Beyond Market and State
Let us remember the 2008 global recession when people world over watched with shock and disbelief as many global financial structures dissolved in panic, and bastions of the investment and banking industry collapsed. They wondered as the world’s political leaders were forced to commit vast amounts of taxpayers’ money to bolster and stabilise banks and stock markets, shaken to the very core by corporate greed and profit-driven mismanagement. The negative implications of this global crisis on enterprises are felt even today.
However, few know that cooperative enterprises have shown their ability to withstand such crises successfully. In fact, according to a UN report, cooperative enterprises such as financial cooperatives were financially quite sound in spite of the global recession; agricultural cooperatives reacted successfully with new marketing options and showed real growth; consumer cooperatives reported an increase in turnover; worker cooperatives sustained growth. What is the secret behind such an astonishing development?
Type of ownership and methods of capitalisation are the two key factors that have created a disparity in the financial positions of corporate credit unions and banks, to the advantage of cooperative savings and credit unions. The reason is that cooperative enterprises are member-owned and are more risk-averse compared with other financial institutions. They are not driven by profits or shareholder interests and, therefore, do not force people into inappropriate loans. They have, therefore, stayed away from offering riskier sub-prime loans which ruined banks in the US, Europe, etc. They have a different governance structure, which scrutinises the decisions of the central institutions. In this way, they are more aware of the fact that the loan they offer to their members is another member’s money. This direct link of savings and loans, which is not there in corporate banks, acts as a moral constraint.

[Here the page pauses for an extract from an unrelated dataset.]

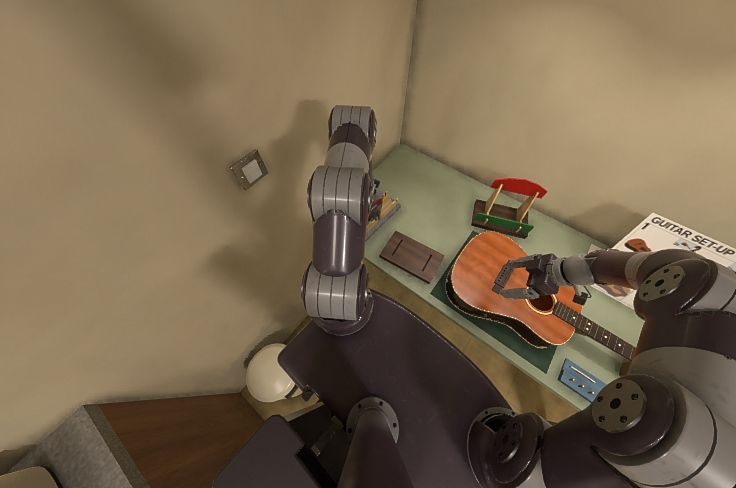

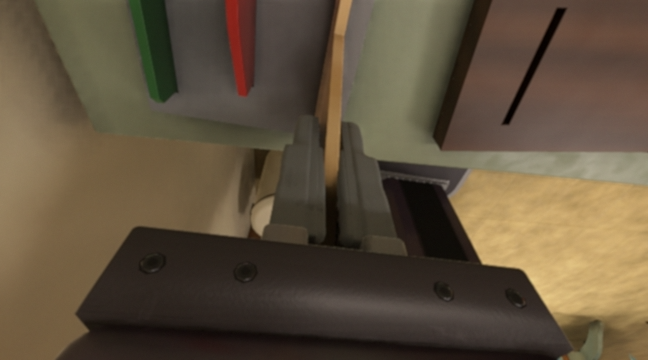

Importantly, cooperative credit banks are not dependent on capital markets for funding but are funded through member deposits. Therefore, as an alternative to private, corporate enterprises favoured by neoliberal economic policies, there are indeed viable people-centred economic models to combine efficiency and equity, which are member-driven rather than investor-driven.
Perspectives for Cooperation
Despite remarkable success stories, dissemination of the cooperative model of business enterprises in the emerging fields of agriculture, horticulture, fisheries processing up to consumer sector is not up to the mark. It is high time our policymakers realised that it is only through cooperatives a win-win situation of efficiency and equity can be achieved and the fruits of development can be shared by all.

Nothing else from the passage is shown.